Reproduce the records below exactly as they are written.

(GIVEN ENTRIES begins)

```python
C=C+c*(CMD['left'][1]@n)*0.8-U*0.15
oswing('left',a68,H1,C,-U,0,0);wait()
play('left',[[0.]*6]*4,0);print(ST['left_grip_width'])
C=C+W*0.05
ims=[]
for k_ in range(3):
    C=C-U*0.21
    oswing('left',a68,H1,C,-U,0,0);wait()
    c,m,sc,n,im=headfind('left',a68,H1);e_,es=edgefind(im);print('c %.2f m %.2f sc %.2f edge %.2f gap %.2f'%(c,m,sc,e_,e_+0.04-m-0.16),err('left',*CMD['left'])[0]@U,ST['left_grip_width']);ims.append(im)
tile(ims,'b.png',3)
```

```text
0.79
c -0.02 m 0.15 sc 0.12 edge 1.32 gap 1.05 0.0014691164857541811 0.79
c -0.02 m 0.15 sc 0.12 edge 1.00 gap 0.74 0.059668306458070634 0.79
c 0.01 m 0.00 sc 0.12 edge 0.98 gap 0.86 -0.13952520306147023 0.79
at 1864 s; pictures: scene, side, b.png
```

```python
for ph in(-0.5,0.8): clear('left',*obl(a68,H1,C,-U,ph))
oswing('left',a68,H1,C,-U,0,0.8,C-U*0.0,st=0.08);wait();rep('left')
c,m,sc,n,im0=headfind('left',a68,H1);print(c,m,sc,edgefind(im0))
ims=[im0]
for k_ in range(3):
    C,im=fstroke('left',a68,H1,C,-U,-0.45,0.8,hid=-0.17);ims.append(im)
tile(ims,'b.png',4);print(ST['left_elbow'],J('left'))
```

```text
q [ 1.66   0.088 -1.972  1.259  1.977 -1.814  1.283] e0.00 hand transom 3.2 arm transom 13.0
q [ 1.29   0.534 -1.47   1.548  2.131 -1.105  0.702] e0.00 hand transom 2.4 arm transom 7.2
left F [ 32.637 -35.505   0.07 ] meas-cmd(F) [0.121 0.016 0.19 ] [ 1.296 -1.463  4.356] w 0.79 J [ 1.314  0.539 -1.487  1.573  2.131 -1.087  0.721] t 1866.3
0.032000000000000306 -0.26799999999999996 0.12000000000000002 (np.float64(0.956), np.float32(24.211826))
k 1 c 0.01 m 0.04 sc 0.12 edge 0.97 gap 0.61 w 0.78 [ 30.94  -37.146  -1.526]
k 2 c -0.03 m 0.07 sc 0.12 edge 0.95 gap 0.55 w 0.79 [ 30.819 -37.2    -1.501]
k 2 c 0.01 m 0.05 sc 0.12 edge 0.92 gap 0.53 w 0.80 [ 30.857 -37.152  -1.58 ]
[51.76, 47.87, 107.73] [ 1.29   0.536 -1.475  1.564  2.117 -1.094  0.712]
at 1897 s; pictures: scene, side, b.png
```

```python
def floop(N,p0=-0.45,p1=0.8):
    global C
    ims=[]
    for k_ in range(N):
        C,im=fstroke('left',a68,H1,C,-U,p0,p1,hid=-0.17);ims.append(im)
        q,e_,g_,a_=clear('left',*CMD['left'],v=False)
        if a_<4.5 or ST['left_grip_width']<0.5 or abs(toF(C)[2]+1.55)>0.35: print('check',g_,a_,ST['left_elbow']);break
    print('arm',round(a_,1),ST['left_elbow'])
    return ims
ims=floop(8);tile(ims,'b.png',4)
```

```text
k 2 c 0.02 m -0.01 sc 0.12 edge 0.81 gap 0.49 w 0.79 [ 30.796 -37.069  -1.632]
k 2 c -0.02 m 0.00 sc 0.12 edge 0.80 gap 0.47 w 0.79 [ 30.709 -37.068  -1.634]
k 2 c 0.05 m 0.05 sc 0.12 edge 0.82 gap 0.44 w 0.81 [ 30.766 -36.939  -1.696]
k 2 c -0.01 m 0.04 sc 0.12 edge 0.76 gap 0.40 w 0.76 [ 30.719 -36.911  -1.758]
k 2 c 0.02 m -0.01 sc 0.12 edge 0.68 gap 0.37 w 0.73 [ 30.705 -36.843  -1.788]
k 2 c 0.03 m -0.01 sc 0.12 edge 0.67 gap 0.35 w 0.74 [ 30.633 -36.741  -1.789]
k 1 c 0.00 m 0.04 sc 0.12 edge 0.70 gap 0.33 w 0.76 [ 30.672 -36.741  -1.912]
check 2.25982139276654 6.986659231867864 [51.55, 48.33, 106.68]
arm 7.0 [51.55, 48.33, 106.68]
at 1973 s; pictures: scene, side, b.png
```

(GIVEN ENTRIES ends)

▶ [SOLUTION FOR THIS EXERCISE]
```python
C=C+c*(CMD['left'][1]@n)*0.8-U*0.15
oswing('left',a68,H1,C,-U,0,0);wait()
play('left',[[0.]*6]*4,0);print(ST['left_grip_width'])
C=C+W*0.05
ims=[]
for k_ in range(3):
    C=C-U*0.21
    oswing('left',a68,H1,C,-U,0,0);wait()
    c,m,sc,n,im=headfind('left',a68,H1);e_,es=edgefind(im);print('c %.2f m %.2f sc %.2f edge %.2f gap %.2f'%(c,m,sc,e_,e_+0.04-m-0.16),err('left',*CMD['left'])[0]@U,ST['left_grip_width']);ims.append(im)
tile(ims,'b.png',3)
```

```text
0.79
c -0.02 m 0.15 sc 0.12 edge 1.32 gap 1.05 0.0014691164857541811 0.79
c -0.02 m 0.15 sc 0.12 edge 1.00 gap 0.74 0.059668306458070634 0.79
c 0.01 m 0.00 sc 0.12 edge 0.98 gap 0.86 -0.13952520306147023 0.79
at 1864 s; pictures: scene, side, b.png
```

```python
for ph in(-0.5,0.8): clear('left',*obl(a68,H1,C,-U,ph))
oswing('left',a68,H1,C,-U,0,0.8,C-U*0.0,st=0.08);wait();rep('left')
c,m,sc,n,im0=headfind('left',a68,H1);print(c,m,sc,edgefind(im0))
ims=[im0]
for k_ in range(3):
    C,im=fstroke('left',a68,H1,C,-U,-0.45,0.8,hid=-0.17);ims.append(im)
tile(ims,'b.png',4);print(ST['left_elbow'],J('left'))
```

```text
q [ 1.66   0.088 -1.972  1.259  1.977 -1.814  1.283] e0.00 hand transom 3.2 arm transom 13.0
q [ 1.29   0.534 -1.47   1.548  2.131 -1.105  0.702] e0.00 hand transom 2.4 arm transom 7.2
left F [ 32.637 -35.505   0.07 ] meas-cmd(F) [0.121 0.016 0.19 ] [ 1.296 -1.463  4.356] w 0.79 J [ 1.314  0.539 -1.487  1.573  2.131 -1.087  0.721] t 1866.3
0.032000000000000306 -0.26799999999999996 0.12000000000000002 (np.float64(0.956), np.float32(24.211826))
k 1 c 0.01 m 0.04 sc 0.12 edge 0.97 gap 0.61 w 0.78 [ 30.94  -37.146  -1.526]
k 2 c -0.03 m 0.07 sc 0.12 edge 0.95 gap 0.55 w 0.79 [ 30.819 -37.2    -1.501]
k 2 c 0.01 m 0.05 sc 0.12 edge 0.92 gap 0.53 w 0.80 [ 30.857 -37.152  -1.58 ]
[51.76, 47.87, 107.73] [ 1.29   0.536 -1.475  1.564  2.117 -1.094  0.712]
at 1897 s; pictures: scene, side, b.png
```

```python
def floop(N,p0=-0.45,p1=0.8):
    global C
    ims=[]
    for k_ in range(N):
        C,im=fstroke('left',a68,H1,C,-U,p0,p1,hid=-0.17);ims.append(im)
        q,e_,g_,a_=clear('left',*CMD['left'],v=False)
        if a_<4.5 or ST['left_grip_width']<0.5 or abs(toF(C)[2]+1.55)>0.35: print('check',g_,a_,ST['left_elbow']);break
    print('arm',round(a_,1),ST['left_elbow'])
    return ims
ims=floop(8);tile(ims,'b.png',4)
```

```text
k 2 c 0.02 m -0.01 sc 0.12 edge 0.81 gap 0.49 w 0.79 [ 30.796 -37.069  -1.632]
k 2 c -0.02 m 0.00 sc 0.12 edge 0.80 gap 0.47 w 0.79 [ 30.709 -37.068  -1.634]
k 2 c 0.05 m 0.05 sc 0.12 edge 0.82 gap 0.44 w 0.81 [ 30.766 -36.939  -1.696]
k 2 c -0.01 m 0.04 sc 0.12 edge 0.76 gap 0.40 w 0.76 [ 30.719 -36.911  -1.758]
k 2 c 0.02 m -0.01 sc 0.12 edge 0.68 gap 0.37 w 0.73 [ 30.705 -36.843  -1.788]
k 2 c 0.03 m -0.01 sc 0.12 edge 0.67 gap 0.35 w 0.74 [ 30.633 -36.741  -1.789]
k 1 c 0.00 m 0.04 sc 0.12 edge 0.70 gap 0.33 w 0.76 [ 30.672 -36.741  -1.912]
check 2.25982139276654 6.986659231867864 [51.55, 48.33, 106.68]
arm 7.0 [51.55, 48.33, 106.68]
at 1973 s; pictures: scene, side, b.png
```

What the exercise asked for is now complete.